Starting a business can be very exhilarating and petrifying, with the thought of fulfilling one’s dream and the excitement of trying on a new adventure. However, it can also be quite challenging, especially for first time business owners. So knowing and having a little overview of the challenges and opportunities that start-ups may encounter will help prepare for better decision-making and avoiding pitfalls.
According to Eric Ries’ book, Lean Startup, startups can avoid drawbacks if there is a contextual framework on how you can search for a viable business model. In other words, as soon as you have an idea and validated learning on your business model, you should focus on testing to assess its validity. Most entrepreneurs’ mistake is creating and elaborating products before testing them with the market, contradicting Eric’s suggestion that entrepreneurs should first make a minimal viable product rather than a full-blown one.
The logic behind his strategy is that you must conduct all manner of research to validate a business model, from the size of the perceived market, number of competitors, to the perception of marketing success and sales. This strategy will give you the numbers that can be translated into useful data and help you with better decision making.
According to his book, an entrepreneur should focus on the cycle of building, measuring and learning in order to improve a product and keep testing every aspect of it. Before elaborating on a product, you need to know if it has an impact on your target market or what market should be targeted. To make sure that your business model is viable, you should learn the cycle of turning ideas into results by measuring the market’s reaction towards the product being built then deciding if that product should be developed and offered to the public.
He’s also a huge fan of split-testing, where one should compare two different versions of a product and see how the market responds to them then develop the product that gets the most traction on the market. The goal of a split test is to observe differences in behavior between the two different markets and to measure the impact of each version on an actionable metric. In other words, this strategy focuses on exhausting actionable metrics.

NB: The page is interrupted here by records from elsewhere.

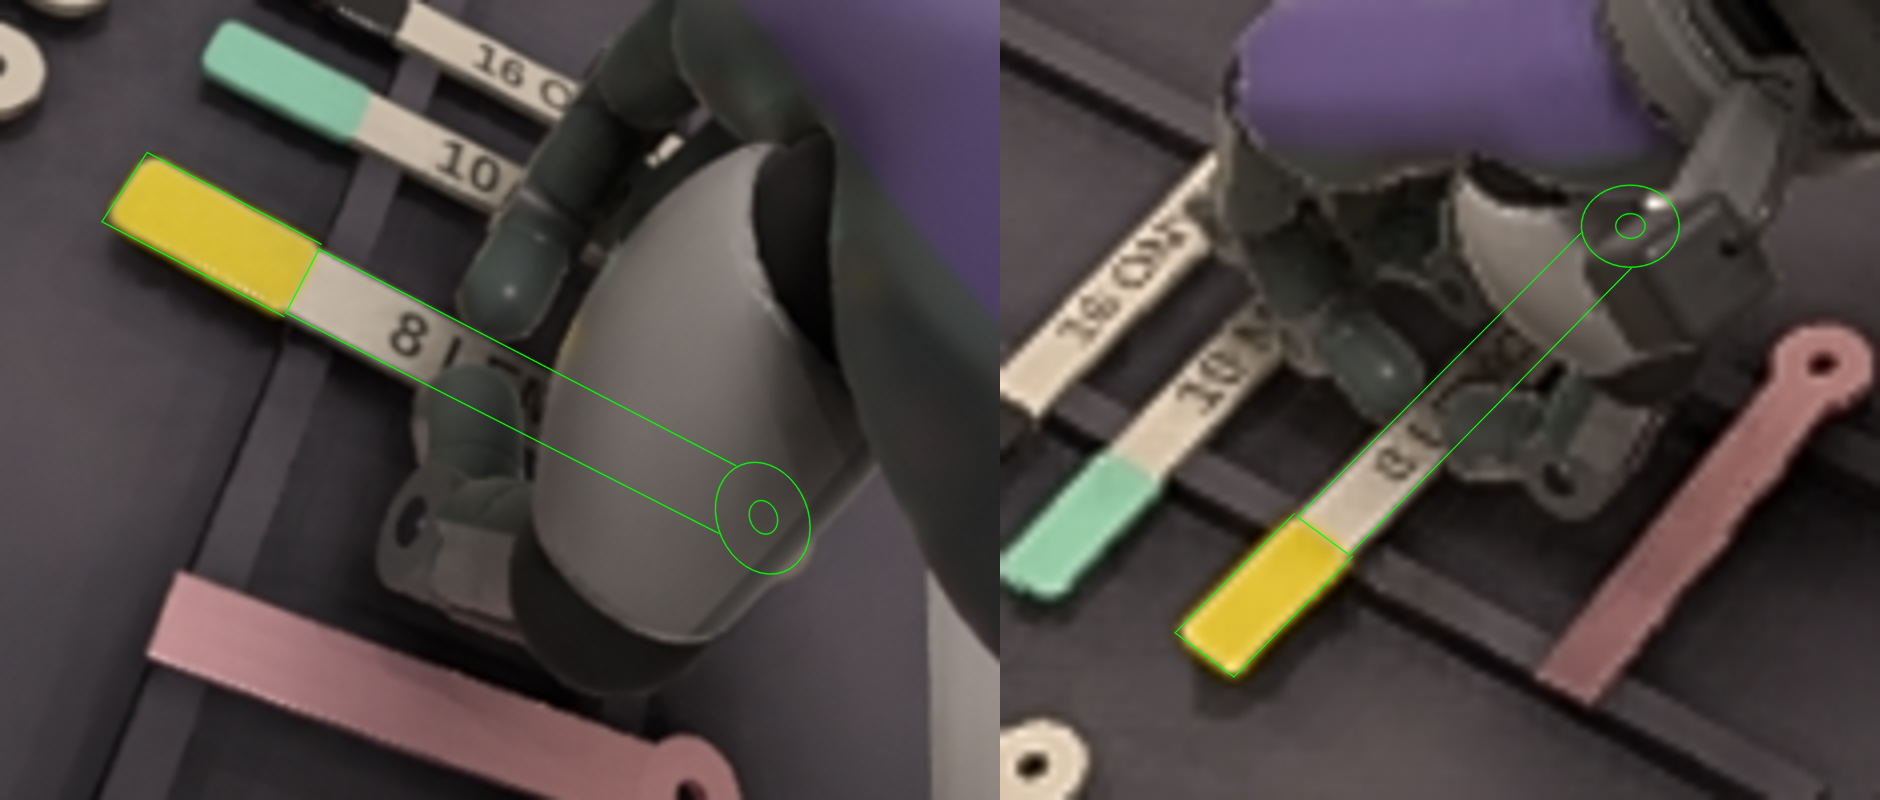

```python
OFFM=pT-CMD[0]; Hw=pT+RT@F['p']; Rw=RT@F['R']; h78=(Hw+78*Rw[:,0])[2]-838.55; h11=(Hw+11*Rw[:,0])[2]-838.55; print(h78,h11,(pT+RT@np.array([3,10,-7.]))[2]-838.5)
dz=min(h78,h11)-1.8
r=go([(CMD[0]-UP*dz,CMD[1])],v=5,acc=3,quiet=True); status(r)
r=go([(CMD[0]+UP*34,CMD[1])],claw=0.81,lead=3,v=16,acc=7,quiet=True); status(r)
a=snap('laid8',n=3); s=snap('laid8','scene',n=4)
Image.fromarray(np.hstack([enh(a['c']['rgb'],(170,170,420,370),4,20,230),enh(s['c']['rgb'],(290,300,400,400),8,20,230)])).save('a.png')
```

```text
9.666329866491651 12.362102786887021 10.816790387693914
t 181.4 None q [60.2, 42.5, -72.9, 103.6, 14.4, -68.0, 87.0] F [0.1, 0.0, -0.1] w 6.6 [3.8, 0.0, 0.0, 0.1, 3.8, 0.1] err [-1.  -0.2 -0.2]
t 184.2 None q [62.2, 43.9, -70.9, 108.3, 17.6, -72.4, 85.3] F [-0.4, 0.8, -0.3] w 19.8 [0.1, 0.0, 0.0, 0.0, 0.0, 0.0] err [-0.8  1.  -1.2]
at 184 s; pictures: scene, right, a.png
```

Actionable metrics are statistics that tie specific and repeatable actions to observed results, it offers you insight on the changes you should make and strategies you should develop and continue. The opposite of actionable metrics are vanity metrics, which only serve to document the current state of the product but offer no insight into how you got the numbers or what you need to do next. Basically, vanity metrics don’t translate into useful business value while actionable metrics present why customers are choosing your product and will give you an idea on how you can improve from their base experience.
This is why testing your product with the market is an essential phase you must focus on before developing to make sure that business goals are possible to reach. Ries’ Lean Startup taught us that we must rethink the way we do business, from creating a culture that insists on an assumption and result gathered from testing rapidly, to efficiently identify and validate value and growth hypotheses and with careful analysis, turning company visions into viable business models.